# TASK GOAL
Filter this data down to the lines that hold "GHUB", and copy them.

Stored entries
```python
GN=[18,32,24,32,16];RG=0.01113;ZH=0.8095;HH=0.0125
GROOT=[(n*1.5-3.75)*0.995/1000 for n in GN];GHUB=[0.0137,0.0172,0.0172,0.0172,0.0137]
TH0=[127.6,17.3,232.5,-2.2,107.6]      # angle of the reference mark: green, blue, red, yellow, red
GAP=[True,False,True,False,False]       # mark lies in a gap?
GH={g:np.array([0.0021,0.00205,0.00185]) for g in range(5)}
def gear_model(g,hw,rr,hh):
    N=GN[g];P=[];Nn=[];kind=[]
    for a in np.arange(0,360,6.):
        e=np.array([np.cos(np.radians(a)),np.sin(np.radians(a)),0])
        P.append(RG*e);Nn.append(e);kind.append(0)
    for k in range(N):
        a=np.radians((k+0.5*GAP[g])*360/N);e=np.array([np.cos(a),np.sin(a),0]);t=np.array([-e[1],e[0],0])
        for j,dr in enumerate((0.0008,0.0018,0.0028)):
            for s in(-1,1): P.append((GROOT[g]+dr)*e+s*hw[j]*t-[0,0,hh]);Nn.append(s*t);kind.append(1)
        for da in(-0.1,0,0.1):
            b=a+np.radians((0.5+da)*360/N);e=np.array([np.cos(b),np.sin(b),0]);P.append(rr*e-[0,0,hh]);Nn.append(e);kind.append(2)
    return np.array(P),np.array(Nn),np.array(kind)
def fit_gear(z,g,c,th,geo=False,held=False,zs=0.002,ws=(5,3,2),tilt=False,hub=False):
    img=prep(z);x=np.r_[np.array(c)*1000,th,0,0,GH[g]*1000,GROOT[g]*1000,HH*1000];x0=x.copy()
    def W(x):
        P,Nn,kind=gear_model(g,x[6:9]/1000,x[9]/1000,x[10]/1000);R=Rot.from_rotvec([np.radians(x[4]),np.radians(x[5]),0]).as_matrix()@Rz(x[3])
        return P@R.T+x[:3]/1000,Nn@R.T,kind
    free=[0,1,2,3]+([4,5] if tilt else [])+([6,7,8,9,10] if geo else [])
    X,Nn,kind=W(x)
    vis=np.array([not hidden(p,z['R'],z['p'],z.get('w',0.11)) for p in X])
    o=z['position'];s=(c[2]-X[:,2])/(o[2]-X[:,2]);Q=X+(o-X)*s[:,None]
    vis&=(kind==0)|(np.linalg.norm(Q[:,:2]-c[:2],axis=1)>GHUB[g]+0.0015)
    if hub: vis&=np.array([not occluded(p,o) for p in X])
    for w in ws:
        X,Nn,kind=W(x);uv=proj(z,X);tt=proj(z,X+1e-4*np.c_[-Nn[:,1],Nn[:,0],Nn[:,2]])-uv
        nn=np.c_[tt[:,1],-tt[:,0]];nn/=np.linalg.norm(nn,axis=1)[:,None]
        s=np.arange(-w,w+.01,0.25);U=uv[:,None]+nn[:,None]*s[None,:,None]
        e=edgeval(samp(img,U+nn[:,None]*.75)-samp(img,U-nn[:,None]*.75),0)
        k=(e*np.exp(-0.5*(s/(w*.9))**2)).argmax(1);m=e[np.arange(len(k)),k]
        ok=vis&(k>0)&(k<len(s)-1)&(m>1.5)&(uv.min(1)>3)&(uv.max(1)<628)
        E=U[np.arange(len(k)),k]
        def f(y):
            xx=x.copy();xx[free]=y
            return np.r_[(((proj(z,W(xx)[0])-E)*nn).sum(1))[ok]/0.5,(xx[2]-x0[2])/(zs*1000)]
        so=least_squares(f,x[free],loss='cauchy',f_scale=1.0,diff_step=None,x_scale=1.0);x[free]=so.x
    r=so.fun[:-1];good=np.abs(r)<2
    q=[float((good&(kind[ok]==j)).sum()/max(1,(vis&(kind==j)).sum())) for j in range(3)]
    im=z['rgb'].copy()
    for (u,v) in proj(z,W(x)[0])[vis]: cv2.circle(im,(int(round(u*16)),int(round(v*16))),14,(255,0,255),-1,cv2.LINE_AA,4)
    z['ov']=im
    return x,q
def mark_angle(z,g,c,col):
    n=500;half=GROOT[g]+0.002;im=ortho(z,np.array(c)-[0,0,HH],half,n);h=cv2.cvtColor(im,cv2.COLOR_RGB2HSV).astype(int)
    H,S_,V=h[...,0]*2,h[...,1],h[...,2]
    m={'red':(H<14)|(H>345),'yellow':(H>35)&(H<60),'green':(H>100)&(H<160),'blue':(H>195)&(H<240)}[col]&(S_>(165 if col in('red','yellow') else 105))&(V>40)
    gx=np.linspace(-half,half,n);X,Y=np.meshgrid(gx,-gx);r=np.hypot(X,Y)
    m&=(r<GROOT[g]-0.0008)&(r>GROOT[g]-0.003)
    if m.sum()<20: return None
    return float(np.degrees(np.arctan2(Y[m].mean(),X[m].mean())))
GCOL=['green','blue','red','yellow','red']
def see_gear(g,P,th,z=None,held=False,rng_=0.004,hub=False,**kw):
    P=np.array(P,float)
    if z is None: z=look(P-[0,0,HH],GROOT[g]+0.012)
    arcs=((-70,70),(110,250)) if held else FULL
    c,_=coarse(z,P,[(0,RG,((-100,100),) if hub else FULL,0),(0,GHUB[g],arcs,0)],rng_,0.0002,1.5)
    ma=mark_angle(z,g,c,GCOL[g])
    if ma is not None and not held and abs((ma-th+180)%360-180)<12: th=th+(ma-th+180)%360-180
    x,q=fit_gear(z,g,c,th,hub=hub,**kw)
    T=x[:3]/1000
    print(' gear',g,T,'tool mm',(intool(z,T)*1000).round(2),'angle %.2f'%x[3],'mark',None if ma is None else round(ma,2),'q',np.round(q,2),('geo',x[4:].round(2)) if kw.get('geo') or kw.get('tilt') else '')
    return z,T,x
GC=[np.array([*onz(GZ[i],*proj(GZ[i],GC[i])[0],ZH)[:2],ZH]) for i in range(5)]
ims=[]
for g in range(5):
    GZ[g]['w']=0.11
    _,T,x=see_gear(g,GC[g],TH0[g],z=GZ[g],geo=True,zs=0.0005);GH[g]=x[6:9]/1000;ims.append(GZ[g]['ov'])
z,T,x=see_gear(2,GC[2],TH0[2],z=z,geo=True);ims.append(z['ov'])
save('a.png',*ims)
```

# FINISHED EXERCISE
GROOT=[(n*1.5-3.75)*0.995/1000 for n in GN];GHUB=[0.0137,0.0172,0.0172,0.0172,0.0137]
    vis&=(kind==0)|(np.linalg.norm(Q[:,:2]-c[:2],axis=1)>GHUB[g]+0.0015)
    c,_=coarse(z,P,[(0,RG,((-100,100),) if hub else FULL,0),(0,GHUB[g],arcs,0)],rng_,0.0002,1.5)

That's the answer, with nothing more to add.